Merz faces questions from Arena audience
This week, ARD’s Arena programme brought together an audience of people “from every corner of the country” to pose questions directly to Chancellor Friedrich Merz.
Alongside questions on the pension reform and Germany’s new military service law, many audience members pressed Merz on his controversial “Stadtbild” comment, which was widely considered to be racist.
Merz made the comment during a visit to Brandenburg in mid-October, saying “But we still have this problem in the cityscape, and that is why the interior minister is working to carry out large-scale deportations.”
A backlash followed, in the German media, from fellow politicians and from organisations representing the 25 percent of people with a recent familial or personal migration background. In late November, when Merz was speaking at a presentation for the Talisman Prize for Social Cohesion in Berlin, audience members walked out in protest.
Germany just wants certain types of migrants, says Merz
Since the incident in mid-October, Merz has repeated that he feels his comments were misunderstood and has never issued an apology. In the ARD studio, multiple audience members pushed Merz to clarify his stance, particularly a medical student from North Rhine-Westphalia.
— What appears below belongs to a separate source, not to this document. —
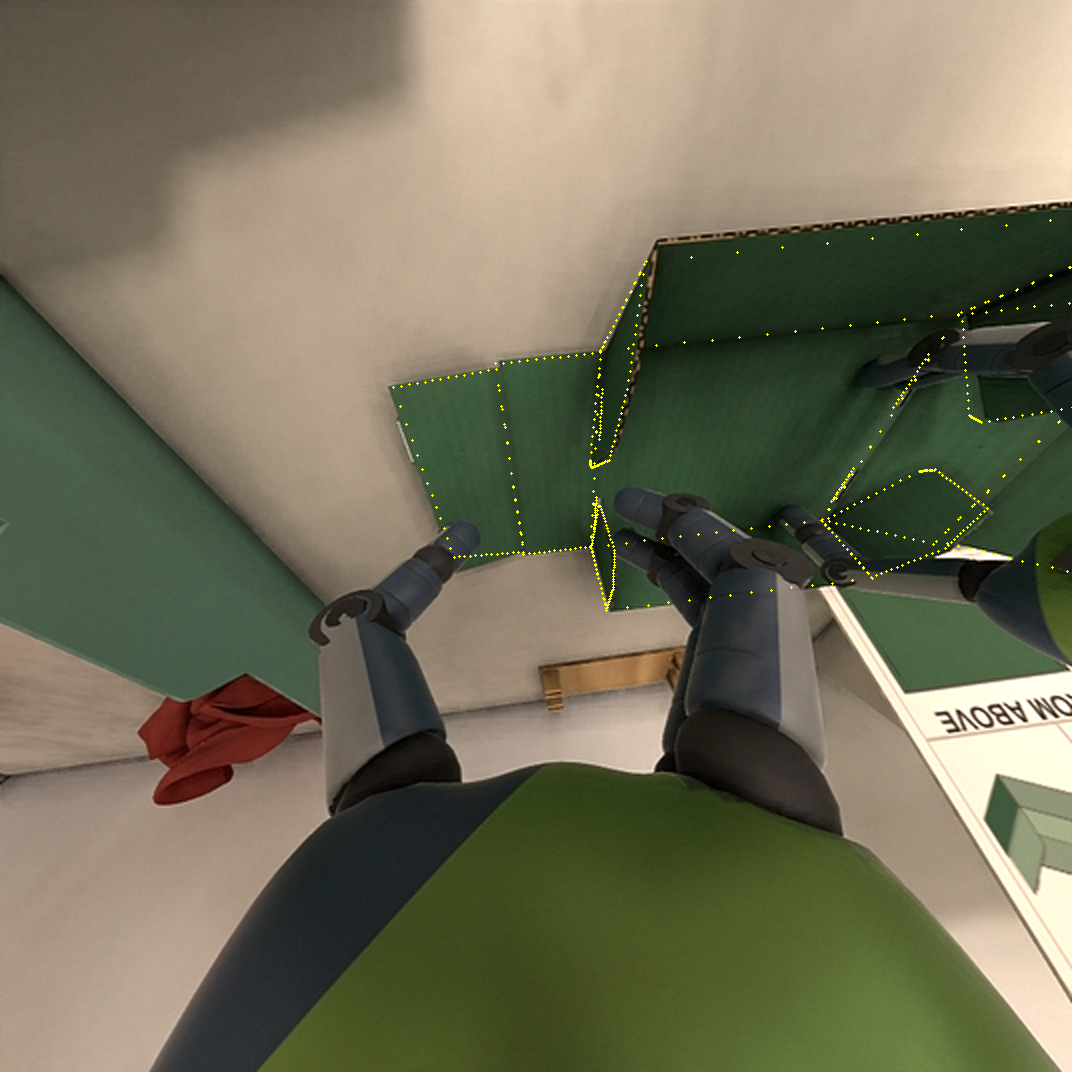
“I see that in the healthcare sector we are highly dependent on people who come from different countries who bring their commitment and skills here," the audience member began. "My question is, how do you see that in keeping with the comments that you make and what kind of an influence do you think your comments have on social cohesion?”
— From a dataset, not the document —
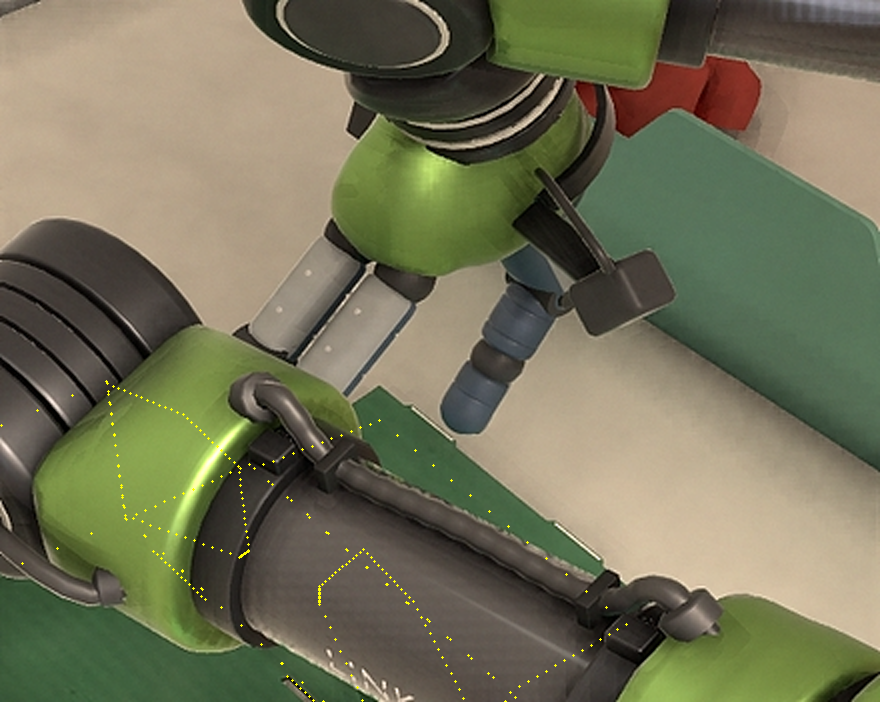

The Chancellor clarified that Germany needs immigration. “The entire medical sector, the care sector, and in many other areas,” he said. “Without those who come from other countries, these industries simply wouldn't work anymore.”
But Merz stopped short of an apology, pressed that his Stadtbild comment had been misunderstood, and that he wanted to emphasise the difference between the type of immigrant he was referring to when he made the comments.
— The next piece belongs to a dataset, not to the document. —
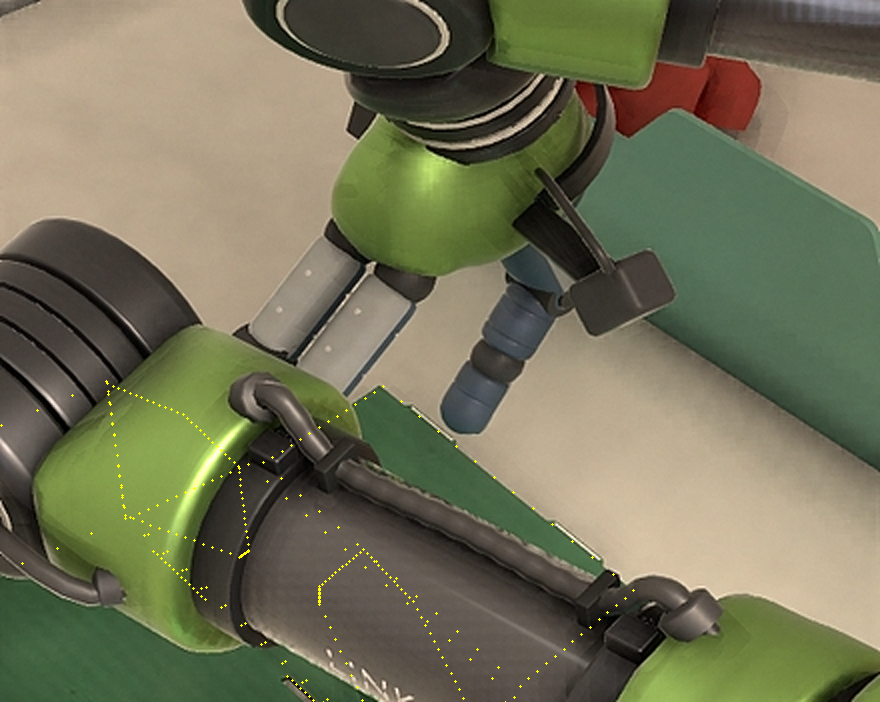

The audience member countered that “Integration has to happen, and that’s not going to happen on such a scale when such comments divide our society.”
Centrist politicians risk creating two-tier human rights, says CoE
Merz’s comments on the ARD programme come in the same week as the Council of Europe’s commissioner for human rights, Michael O’Flaherty accused “middle-of-the-road” politicians of pandering to the far-right on immigration policy.
O’Flaherty said centrist European politicians were drawing “lazy correlations” between migration and crime - a theme which recurred multiple times in Merz’s comments to the ARD audience about immigrants harassing people at swimming pools or train stations.
“For every inch yielded [to the far right], there’s going to be another inch demanded,” O’Flaherty said in an exclusive interview with the Guardian. “The idea that we would create or foster the impression of a hierarchy of people, some more deserving than others, is a very, very worrying one indeed.”
O’Flaherty’s comments come as 27 of the 46 Council of Europe members have signed an unofficial statement which calls for adjustments to the European convention of human rights, which would limit the definition of “inhuman and degrading treatment”.